UN Ebola Chief: Virus is 'Spreading Rapidly'

UN Ebola Chief: Virus is 'Spreading Rapidly'

The UN ‘Ebola Envoy’ has spoken out about the present situation in West Africa and has warned “the outbreak is continuing to expand rapidly”, and without further international support of personnel and equipment the virus is not going to be contained any time soon.

Speaking in an interview with Deutsche Welle, Dr David Nabarro, an expert on pandemics and formerly of the World Health Organisation said although some “impact” was starting to become evident in West Africa, there was still much to be done and the crisis was not going to be under control until next year. Despite the comparatively wealthy country of Nigeria controlling it’s Ebola outbreak and eradicating the virus there, Dr Nabarro said “there are still parts of Liberia where the outbreak is advancing rapidly, and the same with Guinea and Sierra Leone”.

The parts Dr. Nabarro refers to are the rural areas, which make up most of these West African nations. In former British colony Sierra Leone, the rate of infection is rapidly accelerating, and is now spreading nine times faster than two months ago, according to the African Governance Initiative. Up until this week, the virus has mostly been observed travelling with a flow of people moving westwards from rural areas to capital and surrounding areas of Freetown. Now it has been reported the until recently Ebola-free self quarantined north of the country is suffering its first outbreak, with dozens killed already.

Nabarro also identified key areas which the international community had to work together to bring the crisis to an end, areas which international aid organisation Medecins Sans Frontieres (Doctors Without Borders) claims contain “critical gaps”. The areas where the international community needed to pull together, he said, included such basic fundamentals as being able to monitor those who have been in close contact with Ebola patients, and hygienic burial practices. Only when things like basic levels of care in treatment centres are implemented for preventable deaths and public disinformation on how the disease spreads is dispelled will the rate of infection and mortality fall.

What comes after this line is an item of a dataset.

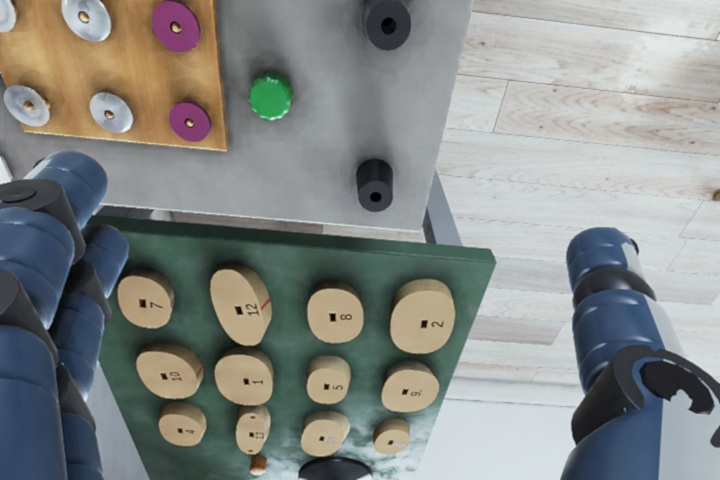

The preconditions for this have not been met, however. Dr Nabarro said: “For that to happen, we need a lot of international and national personnel, well trained, with the additional feature that everyone who is working is able to keep themselves safe – with the right training, the right equipment, and the right support”.

There have now been very nearly 5,000 deaths from this outbreak, and over 13,500 reported cases. The British government, through it’s international aid agency DfID has deployed a field hospital to former colony Sierra Leone, which has been unpacked from auxiliary ship RFA Argus and will begin operating soon, bringing another 600 beds to the country. The hospital has been constructed by British Army engineers, and local labour and will be staffed and equipped by NHS staff, Army Medics, and British charity aid workers.